Dua pria tersebut, Syahrizal (41) Warga Jalan Puri bersama rekannya Said Akbar (26) Warga Jalan Rakyat mengaku petugas PLN dan mendatangi korban lalu mengatakan bahwa meteran listriknya sudah tidak normal dan akan diputus.
Dijelaskan Kanit Reskrim Polsek Medan Timur, Iptu Lambas kepada wartawan modus pemerasan yang dilakukan kedua pelaku yakni dengan cara mengaku sebagai petugas PLN yang bertugas sebagai Opal (Petugas pemutus arus listrik).
“Kepada kedua korban, dua pelaku mengatakan bahwa meteran kedua korban sudah tidak normal, untuk itu kedua korban diminta untuk membayar 2 juta dan seorang korban lainnya membayar 700 ribu.”
Karena curiga dengan tingkah laku kedua pelaku, korban melaporkan kejadian tersebut ke Polsek Medan Timur.
“Menanggapi laporan tersebut, maka kami (Polsek Medan Timur) segera melakukan gerak cepat ke TKP dan menangkap kedua pelaku.
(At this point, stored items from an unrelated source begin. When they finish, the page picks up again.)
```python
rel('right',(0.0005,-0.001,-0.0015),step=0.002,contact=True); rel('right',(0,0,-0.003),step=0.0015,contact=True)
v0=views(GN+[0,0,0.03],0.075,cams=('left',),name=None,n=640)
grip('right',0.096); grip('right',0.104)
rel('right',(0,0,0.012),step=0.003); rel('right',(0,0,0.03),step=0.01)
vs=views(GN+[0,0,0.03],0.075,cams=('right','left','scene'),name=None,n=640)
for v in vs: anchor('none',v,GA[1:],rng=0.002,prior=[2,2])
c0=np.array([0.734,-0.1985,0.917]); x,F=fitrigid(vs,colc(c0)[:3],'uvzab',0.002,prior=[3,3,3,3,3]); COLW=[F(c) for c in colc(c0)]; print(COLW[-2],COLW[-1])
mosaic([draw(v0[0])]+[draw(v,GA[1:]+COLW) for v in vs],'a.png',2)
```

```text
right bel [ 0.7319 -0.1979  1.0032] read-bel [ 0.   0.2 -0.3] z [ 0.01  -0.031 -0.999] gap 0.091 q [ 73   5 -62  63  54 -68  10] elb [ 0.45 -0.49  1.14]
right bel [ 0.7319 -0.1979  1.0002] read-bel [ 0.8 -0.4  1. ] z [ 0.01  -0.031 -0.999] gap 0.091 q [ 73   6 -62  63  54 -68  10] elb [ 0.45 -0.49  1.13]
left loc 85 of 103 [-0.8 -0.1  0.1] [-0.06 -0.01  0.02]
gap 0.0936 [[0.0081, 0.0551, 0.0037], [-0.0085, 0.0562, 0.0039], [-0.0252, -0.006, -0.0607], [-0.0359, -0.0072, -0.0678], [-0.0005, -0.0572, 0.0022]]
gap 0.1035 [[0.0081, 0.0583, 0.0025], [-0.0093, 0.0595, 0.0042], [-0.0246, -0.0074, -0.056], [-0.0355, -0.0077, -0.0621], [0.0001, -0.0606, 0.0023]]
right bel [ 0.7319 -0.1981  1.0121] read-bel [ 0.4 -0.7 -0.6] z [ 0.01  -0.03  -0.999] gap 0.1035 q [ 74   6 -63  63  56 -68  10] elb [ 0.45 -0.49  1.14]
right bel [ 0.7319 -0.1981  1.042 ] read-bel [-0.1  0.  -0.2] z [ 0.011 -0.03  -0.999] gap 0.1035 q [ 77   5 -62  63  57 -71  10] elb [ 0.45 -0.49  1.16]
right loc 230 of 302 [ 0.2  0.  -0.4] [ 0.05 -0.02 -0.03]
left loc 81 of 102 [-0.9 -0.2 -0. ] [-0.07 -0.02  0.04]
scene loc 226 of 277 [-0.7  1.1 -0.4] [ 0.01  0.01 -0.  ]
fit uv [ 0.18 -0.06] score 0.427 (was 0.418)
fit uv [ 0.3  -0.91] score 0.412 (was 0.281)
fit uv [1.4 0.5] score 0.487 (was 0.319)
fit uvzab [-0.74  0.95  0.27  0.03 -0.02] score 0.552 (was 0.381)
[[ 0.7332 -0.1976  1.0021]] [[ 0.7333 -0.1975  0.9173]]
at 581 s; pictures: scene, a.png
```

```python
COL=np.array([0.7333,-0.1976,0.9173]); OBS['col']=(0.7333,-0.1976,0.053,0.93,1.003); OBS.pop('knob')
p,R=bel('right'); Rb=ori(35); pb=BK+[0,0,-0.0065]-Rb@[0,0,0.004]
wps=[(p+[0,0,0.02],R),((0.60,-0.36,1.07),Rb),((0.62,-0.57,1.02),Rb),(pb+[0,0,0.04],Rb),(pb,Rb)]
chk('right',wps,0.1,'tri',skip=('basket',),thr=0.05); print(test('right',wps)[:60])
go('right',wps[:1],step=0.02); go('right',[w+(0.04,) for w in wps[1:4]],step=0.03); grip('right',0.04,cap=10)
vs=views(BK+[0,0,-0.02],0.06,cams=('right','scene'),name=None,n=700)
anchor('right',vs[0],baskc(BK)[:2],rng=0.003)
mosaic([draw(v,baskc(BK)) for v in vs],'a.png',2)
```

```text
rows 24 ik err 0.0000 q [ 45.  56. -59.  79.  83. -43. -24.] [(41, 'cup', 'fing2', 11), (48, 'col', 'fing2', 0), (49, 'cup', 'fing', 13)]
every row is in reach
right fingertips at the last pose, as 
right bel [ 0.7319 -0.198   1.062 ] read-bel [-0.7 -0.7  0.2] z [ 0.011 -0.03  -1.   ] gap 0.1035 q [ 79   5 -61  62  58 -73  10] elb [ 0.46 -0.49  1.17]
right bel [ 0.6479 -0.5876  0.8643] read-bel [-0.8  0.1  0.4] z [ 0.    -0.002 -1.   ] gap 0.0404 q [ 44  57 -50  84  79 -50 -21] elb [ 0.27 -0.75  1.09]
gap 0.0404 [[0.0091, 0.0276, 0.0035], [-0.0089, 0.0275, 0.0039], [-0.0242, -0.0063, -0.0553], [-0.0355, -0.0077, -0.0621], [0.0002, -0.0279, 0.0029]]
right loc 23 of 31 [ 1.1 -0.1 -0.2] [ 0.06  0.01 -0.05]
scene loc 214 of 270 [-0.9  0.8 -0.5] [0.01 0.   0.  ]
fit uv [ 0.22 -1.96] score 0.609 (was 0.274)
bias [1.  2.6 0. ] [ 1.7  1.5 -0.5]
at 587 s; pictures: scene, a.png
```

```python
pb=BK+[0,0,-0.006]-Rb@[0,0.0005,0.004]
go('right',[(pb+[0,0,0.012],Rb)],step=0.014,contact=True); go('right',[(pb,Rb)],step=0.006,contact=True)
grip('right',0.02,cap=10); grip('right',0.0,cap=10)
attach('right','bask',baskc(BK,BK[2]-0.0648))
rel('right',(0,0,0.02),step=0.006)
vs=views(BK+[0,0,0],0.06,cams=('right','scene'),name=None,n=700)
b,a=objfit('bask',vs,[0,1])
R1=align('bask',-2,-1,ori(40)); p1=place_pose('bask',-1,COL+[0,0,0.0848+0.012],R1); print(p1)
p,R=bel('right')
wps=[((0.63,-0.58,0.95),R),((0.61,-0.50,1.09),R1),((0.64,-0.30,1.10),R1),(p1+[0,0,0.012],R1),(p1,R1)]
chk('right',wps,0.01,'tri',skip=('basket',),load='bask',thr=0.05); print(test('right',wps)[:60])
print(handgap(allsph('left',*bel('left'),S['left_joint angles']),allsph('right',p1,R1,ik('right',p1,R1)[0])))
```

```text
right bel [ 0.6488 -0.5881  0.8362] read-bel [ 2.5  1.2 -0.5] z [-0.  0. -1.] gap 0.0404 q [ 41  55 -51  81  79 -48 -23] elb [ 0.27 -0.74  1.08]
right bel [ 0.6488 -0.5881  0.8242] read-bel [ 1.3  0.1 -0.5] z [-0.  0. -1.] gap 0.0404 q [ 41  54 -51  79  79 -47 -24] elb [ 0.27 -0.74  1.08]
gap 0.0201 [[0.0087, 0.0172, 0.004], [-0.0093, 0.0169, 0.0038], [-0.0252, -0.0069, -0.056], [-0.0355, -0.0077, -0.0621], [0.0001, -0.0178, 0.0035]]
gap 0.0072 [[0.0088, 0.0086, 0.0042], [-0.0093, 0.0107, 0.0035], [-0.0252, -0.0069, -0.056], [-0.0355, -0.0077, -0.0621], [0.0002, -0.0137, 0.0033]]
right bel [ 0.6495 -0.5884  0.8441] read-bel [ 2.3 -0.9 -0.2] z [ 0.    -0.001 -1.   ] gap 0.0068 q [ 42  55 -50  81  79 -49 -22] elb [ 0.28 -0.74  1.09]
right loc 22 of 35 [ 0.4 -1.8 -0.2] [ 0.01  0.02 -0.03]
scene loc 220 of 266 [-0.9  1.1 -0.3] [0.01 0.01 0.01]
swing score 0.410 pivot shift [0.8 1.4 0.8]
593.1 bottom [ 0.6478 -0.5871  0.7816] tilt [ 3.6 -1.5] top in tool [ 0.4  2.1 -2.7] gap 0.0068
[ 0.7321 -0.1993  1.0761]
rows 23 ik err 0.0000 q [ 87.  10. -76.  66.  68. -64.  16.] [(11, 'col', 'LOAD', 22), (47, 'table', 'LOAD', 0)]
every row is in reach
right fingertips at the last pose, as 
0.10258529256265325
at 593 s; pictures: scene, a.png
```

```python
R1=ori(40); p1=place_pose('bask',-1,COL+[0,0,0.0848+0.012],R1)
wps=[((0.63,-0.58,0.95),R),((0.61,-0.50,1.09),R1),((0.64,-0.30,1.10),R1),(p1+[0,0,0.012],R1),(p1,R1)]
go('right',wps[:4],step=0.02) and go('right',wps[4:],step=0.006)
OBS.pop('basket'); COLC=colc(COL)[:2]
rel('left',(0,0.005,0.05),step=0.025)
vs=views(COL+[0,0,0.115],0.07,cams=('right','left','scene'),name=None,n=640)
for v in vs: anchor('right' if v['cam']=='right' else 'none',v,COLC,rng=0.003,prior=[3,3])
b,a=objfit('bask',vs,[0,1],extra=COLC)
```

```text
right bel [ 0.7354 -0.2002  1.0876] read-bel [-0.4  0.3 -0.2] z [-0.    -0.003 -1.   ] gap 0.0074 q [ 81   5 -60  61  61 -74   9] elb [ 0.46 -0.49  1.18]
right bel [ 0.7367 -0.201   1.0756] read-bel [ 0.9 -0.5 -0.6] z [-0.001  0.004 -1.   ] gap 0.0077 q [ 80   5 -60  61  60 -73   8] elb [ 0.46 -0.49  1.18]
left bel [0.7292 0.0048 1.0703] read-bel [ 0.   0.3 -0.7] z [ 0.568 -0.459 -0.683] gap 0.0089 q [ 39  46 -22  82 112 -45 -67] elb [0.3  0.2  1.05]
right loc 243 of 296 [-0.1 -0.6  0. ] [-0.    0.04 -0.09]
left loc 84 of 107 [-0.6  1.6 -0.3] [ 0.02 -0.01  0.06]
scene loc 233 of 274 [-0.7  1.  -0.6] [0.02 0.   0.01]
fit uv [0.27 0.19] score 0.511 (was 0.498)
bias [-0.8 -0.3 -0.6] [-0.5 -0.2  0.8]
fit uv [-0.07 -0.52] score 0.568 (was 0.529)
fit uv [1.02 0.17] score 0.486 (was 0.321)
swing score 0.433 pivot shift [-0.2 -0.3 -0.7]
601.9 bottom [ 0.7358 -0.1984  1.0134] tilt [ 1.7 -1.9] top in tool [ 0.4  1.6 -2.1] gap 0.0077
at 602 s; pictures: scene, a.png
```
Dengan berhati-hati kami melakukan interograsi, namun setelah dilakukan pengecekan ternyata kedua pelaku adalah Petugas PLN bodong alias palsu,” beber Iptu Lambas
Atas perbuatannya, kedua tersangka ditahan dan dijerat dengan pasal 368 ayat (1) KUHP. Saat ini penyidik sedang melakukan pemeriksaan guna melengkapi berkas untuk dapat dilimpahkan ke kejaksaan.